Then think of a $\,R-$parametric family of cycloids intersecting the vertical line with $\theta(R)$. The time for the $\,R-$cycloid would be
\begin{equation}
t(R)=\sqrt{\dfrac{\,R\,}{g}}\, \theta(R) 
\tag{04}\label{04}
\end{equation}
and for the minimum $\,t(R)\,$  find the roots of
\begin{equation}
\dfrac{\mathrm d t(R)}{\mathrm d R}=0
\tag{05}\label{05}
\end{equation}
The angle $\theta(R)$ is the following  implicit function of $\,R$(1)
\begin{equation}
\theta(R)-\sin\left[\theta(R)\right]=L/R
\tag{06}\label{06}
\end{equation}
where $\,L\,$ the horizontal distance of the vertical line from point $\texttt P$.
We must remind that the slope $\,\mathrm d y(\theta)/\mathrm d x(\theta)\,$ on a cycloid and the angle $\,\theta\,$ are related as follows
\begin{equation}
\dfrac{\mathrm d y}{\mathrm d x}=\dfrac{\sin\theta}{1-\cos\theta}=\cot\left(\dfrac{\theta}{2}\right)
\tag{07}\label{07}
\end{equation}

$=\!=\!=\!=\!=\!=\!=\!=\!=\!=\!=\!=\!=\!=\!=\!=\!=\!=\!=\!=\!=\!=\!=\!=\!=\!=\!=\!=\!=\!=\!=\!=\!=\!=\!=\!=\!=\!=\!=\!=\!=\!=\!=\!=\!=\!=\!=\!=\!=\!=\!=\!=\!=\!=\!=\!=\!$
(1)
The angle $\,\theta(L/R)\,$ as function of the dimensionless variable $\,L/R\,$ would have a graph like that in Figure-02 below. Note that for $\,L/R=k\pi\,(k=1,2,3\cdots)\,$ we have $\,\theta\left(L/R\right)=k\pi\,$ while the graph is repeat of a segment of width  $\,2\pi$ : $\,\theta\left(L/R+2\pi\right)=\theta\left(L/R\right)+2\pi\,$.
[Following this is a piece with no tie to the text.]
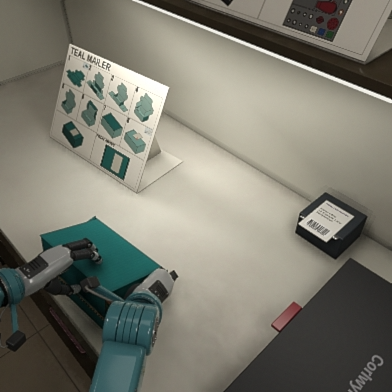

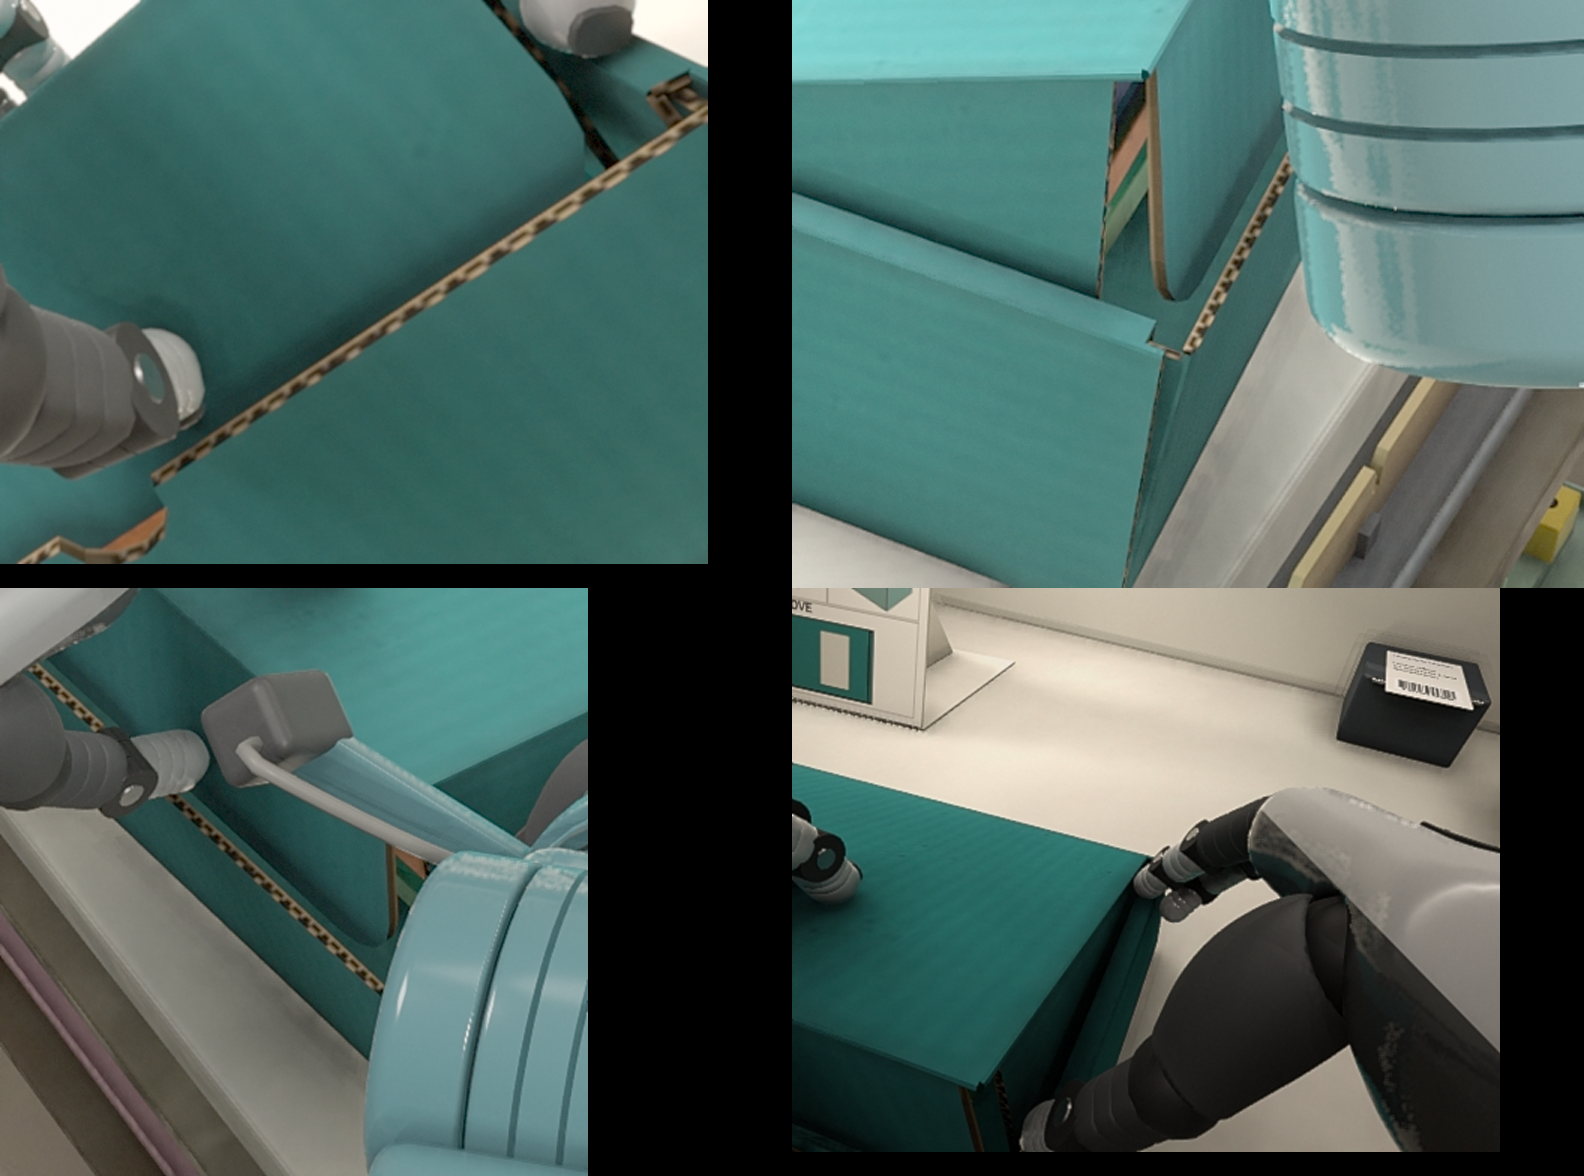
$=\!=\!=\!=\!=\!=\!=\!=\!=\!=\!=\!=\!=\!=\!=\!=\!=\!=\!=\!=\!=\!=\!=\!=\!=\!=\!=\!=\!=\!=\!=\!=\!=\!=\!=\!=\!=\!=\!=\!=\!=\!=\!=\!=\!=\!=\!=\!=\!=\!=\!=\!=\!=\!=\!=\!=\!$
\begin{equation}
\sqrt{g}\,\dfrac{\mathrm d t(R)}{\mathrm d R}\boldsymbol{=}\dfrac{\mathrm d }{\mathrm d R}\left(\sqrt{R}\,\theta\right)\boldsymbol{=}\dfrac{1}{2\sqrt{R}}\,\theta\boldsymbol{+}\sqrt{R}\,\dfrac{\mathrm d \theta}{\mathrm d R}
\tag{08}\label{08}
\end{equation}
\begin{equation}
\theta\boldsymbol{=}\sin\theta\boldsymbol{+}\dfrac{L}{R} \boldsymbol{\implies} 
\tag{09}\label{09}
\end{equation}
\begin{equation}
\dfrac{\mathrm d \theta}{\mathrm d R}\boldsymbol{=}\cos\theta\dfrac{\mathrm d \theta}{\mathrm d R}\boldsymbol{-}\dfrac{L}{R^2} \boldsymbol{\implies} 
\nonumber
\end{equation}
\begin{equation}
\dfrac{\mathrm d \theta}{\mathrm d R}\boldsymbol{=}\boldsymbol{-}\dfrac{L}{(1\boldsymbol{-}\cos\theta)R^2}
\tag{10}\label{10}
\end{equation}
\eqref{08},\eqref{09},\eqref{10} $\:\boldsymbol{\implies}$
\begin{equation}
\sqrt{g}\,\dfrac{\mathrm d t(R)}{\mathrm d R}\boldsymbol{=}\dfrac{1}{2\sqrt{R}}\left(\sin\theta\boldsymbol{+}\dfrac{L}{R}\right)\boldsymbol{-}\sqrt{R}\dfrac{L}{(1\boldsymbol{-}\cos\theta)R^2}
\tag{11}\label{11} 
\end{equation}
\begin{equation}
\dfrac{\mathrm d t(R)}{\mathrm d R}\boldsymbol{=}0 \quad \boldsymbol{\implies}\quad \cos\left(\dfrac{\theta}{2}\right)\cdot \left[\sin^3\left(\dfrac{\theta}{2}\right)\boldsymbol{-}\dfrac{L}{2R}\cos\left(\dfrac{\theta}{2}\right)\right]\boldsymbol{=}0 
\tag{12}\label{12} 
\end{equation}
etc
A: Hints:

*

*To have a well-defined variational problem, we have to impose adequate boundary conditions (BC). Recall in particular that BCs are necessary$^1$ for the proof of the Euler-Lagrange (EL) equation.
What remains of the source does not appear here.